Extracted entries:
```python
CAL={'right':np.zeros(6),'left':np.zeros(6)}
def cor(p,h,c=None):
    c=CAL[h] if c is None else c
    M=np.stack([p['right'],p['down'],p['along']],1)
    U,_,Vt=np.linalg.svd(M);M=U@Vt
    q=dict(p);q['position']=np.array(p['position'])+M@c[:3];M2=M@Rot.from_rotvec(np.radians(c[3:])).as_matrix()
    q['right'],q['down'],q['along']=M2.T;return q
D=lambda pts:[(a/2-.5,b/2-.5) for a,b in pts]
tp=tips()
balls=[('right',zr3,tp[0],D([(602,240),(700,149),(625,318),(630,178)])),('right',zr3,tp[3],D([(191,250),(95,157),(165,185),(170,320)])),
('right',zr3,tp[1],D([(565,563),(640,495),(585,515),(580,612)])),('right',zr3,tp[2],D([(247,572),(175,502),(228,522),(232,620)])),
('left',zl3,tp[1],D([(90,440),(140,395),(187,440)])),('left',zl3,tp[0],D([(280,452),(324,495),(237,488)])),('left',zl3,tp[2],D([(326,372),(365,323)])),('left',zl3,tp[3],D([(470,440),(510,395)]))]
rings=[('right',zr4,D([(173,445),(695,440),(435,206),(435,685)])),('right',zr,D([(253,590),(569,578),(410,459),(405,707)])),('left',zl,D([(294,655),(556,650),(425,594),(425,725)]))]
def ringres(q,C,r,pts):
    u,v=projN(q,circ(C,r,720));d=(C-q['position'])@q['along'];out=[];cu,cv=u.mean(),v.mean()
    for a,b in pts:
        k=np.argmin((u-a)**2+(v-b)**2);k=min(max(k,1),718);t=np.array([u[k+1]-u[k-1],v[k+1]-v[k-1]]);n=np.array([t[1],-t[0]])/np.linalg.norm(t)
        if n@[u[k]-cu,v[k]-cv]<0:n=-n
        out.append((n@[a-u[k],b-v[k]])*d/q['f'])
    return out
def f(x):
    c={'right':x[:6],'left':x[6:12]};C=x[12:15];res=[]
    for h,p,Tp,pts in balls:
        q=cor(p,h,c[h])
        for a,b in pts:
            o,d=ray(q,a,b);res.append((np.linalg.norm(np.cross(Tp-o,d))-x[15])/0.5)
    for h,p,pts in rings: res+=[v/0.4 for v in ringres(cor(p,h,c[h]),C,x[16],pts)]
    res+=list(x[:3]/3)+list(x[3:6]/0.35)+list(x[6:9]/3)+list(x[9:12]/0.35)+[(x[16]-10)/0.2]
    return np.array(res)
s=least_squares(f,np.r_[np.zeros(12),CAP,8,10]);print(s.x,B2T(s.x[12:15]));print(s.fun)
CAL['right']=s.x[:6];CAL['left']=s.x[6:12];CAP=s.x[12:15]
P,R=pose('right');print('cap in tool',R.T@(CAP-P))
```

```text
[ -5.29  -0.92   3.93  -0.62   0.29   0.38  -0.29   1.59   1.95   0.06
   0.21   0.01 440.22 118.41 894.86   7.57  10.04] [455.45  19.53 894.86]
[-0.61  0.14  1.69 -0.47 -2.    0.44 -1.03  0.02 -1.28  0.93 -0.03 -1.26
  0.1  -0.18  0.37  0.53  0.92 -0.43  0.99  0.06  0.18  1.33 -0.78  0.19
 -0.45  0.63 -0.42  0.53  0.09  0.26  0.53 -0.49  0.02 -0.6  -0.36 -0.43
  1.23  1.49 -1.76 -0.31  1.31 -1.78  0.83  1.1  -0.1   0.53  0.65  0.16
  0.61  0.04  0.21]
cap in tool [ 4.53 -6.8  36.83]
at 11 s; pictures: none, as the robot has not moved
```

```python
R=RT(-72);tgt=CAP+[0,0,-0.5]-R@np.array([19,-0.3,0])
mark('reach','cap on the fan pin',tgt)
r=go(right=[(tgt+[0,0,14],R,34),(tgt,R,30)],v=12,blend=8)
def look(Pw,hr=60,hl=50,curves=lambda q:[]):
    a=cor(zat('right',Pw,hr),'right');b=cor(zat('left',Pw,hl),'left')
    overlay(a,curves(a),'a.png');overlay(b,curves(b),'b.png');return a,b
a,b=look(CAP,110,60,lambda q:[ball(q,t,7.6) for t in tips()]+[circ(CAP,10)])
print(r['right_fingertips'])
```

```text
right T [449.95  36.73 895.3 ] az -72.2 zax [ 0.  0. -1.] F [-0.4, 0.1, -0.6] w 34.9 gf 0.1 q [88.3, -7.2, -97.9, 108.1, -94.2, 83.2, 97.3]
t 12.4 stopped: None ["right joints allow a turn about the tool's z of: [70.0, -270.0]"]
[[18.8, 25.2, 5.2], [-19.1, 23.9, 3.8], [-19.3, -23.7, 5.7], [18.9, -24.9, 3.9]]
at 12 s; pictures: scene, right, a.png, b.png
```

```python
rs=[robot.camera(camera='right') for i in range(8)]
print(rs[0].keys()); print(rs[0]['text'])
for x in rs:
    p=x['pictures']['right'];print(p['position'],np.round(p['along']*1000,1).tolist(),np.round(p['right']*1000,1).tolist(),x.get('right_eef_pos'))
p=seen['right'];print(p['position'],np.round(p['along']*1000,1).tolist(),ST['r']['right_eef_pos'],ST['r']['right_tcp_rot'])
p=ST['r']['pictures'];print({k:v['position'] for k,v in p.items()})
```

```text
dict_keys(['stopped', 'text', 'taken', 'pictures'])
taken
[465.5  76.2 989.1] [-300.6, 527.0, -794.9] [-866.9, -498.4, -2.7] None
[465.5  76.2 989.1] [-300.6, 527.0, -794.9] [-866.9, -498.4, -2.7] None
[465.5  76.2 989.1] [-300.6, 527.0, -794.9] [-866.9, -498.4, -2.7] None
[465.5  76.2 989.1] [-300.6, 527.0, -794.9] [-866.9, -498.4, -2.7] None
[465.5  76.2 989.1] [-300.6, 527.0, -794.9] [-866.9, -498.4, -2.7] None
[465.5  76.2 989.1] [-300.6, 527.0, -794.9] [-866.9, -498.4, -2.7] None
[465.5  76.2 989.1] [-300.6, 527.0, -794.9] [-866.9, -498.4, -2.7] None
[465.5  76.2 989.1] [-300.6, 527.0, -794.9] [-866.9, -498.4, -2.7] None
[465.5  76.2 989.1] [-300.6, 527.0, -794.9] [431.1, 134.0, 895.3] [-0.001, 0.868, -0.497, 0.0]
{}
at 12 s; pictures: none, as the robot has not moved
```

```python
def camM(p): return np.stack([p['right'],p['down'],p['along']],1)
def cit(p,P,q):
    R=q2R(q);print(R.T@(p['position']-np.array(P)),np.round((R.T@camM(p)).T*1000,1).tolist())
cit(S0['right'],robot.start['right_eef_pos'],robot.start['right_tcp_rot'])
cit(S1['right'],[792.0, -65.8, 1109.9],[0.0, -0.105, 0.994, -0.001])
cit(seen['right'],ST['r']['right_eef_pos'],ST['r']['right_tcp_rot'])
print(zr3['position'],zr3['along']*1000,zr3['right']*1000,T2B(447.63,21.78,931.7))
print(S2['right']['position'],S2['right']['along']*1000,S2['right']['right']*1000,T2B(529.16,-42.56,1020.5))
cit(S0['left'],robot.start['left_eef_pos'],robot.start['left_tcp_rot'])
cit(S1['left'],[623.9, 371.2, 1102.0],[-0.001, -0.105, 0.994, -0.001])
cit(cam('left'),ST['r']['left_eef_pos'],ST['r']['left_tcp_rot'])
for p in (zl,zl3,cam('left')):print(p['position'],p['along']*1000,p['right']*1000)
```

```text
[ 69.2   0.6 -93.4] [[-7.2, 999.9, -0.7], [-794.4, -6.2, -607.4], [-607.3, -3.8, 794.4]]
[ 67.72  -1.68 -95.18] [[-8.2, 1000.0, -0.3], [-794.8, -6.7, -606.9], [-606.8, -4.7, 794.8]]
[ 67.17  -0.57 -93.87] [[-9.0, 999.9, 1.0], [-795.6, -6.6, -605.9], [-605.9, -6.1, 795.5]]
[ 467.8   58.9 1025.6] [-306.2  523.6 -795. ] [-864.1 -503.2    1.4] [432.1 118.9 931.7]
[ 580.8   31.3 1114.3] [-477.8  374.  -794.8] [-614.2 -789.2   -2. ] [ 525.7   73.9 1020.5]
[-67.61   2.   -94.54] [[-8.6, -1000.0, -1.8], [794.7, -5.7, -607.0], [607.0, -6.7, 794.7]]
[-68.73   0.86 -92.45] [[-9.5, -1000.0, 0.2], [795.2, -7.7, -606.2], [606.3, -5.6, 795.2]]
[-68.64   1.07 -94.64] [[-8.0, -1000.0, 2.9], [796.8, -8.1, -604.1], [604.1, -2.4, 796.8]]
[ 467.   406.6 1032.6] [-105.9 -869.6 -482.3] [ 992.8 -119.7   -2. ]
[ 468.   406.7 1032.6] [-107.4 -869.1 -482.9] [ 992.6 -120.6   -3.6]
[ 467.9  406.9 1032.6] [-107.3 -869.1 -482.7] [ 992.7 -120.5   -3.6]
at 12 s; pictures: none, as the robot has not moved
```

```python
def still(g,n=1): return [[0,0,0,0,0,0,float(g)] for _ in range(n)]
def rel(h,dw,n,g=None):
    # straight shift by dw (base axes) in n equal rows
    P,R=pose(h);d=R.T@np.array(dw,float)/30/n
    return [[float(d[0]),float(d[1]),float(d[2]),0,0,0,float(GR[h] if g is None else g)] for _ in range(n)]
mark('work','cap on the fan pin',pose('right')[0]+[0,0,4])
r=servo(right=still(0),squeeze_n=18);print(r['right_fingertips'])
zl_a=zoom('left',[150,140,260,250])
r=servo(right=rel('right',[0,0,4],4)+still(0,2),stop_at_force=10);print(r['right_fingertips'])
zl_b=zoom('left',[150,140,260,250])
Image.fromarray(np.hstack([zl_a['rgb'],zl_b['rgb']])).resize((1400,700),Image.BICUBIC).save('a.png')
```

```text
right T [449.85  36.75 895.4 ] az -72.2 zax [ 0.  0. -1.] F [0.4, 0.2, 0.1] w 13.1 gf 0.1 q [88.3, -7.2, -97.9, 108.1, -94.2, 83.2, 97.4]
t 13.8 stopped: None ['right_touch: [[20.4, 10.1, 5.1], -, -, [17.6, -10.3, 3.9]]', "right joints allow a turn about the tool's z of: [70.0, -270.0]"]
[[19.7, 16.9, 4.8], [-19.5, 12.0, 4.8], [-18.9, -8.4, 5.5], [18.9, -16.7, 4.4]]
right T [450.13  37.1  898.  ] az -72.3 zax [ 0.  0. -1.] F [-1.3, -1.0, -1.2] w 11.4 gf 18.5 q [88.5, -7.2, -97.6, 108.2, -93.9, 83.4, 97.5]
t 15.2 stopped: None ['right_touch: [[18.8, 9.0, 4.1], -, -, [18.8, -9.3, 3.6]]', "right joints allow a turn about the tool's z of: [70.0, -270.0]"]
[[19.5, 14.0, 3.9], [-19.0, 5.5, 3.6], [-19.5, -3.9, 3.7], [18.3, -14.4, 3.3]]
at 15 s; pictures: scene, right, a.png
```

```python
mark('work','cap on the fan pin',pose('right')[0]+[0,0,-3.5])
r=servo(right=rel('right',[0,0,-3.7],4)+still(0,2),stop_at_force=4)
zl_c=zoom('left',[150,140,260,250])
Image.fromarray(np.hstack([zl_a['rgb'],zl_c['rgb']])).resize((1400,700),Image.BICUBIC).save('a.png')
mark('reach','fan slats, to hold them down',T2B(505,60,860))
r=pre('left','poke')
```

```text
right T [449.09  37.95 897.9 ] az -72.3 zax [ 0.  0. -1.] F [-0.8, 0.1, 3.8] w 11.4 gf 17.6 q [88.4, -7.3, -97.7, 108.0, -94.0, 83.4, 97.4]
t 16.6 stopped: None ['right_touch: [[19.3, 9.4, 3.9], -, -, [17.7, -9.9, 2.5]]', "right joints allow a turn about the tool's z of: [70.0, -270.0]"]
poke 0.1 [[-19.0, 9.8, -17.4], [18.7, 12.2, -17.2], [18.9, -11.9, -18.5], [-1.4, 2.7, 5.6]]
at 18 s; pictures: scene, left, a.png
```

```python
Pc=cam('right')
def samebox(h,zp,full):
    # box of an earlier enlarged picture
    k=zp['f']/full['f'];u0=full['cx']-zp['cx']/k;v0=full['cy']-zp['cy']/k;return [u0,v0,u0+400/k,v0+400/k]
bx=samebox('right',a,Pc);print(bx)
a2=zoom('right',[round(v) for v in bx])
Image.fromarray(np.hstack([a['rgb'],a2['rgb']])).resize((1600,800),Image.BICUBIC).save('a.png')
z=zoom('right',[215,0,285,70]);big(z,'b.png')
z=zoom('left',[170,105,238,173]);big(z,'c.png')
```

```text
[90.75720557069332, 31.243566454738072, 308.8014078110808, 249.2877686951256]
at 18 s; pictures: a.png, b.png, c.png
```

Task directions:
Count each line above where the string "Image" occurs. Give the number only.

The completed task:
3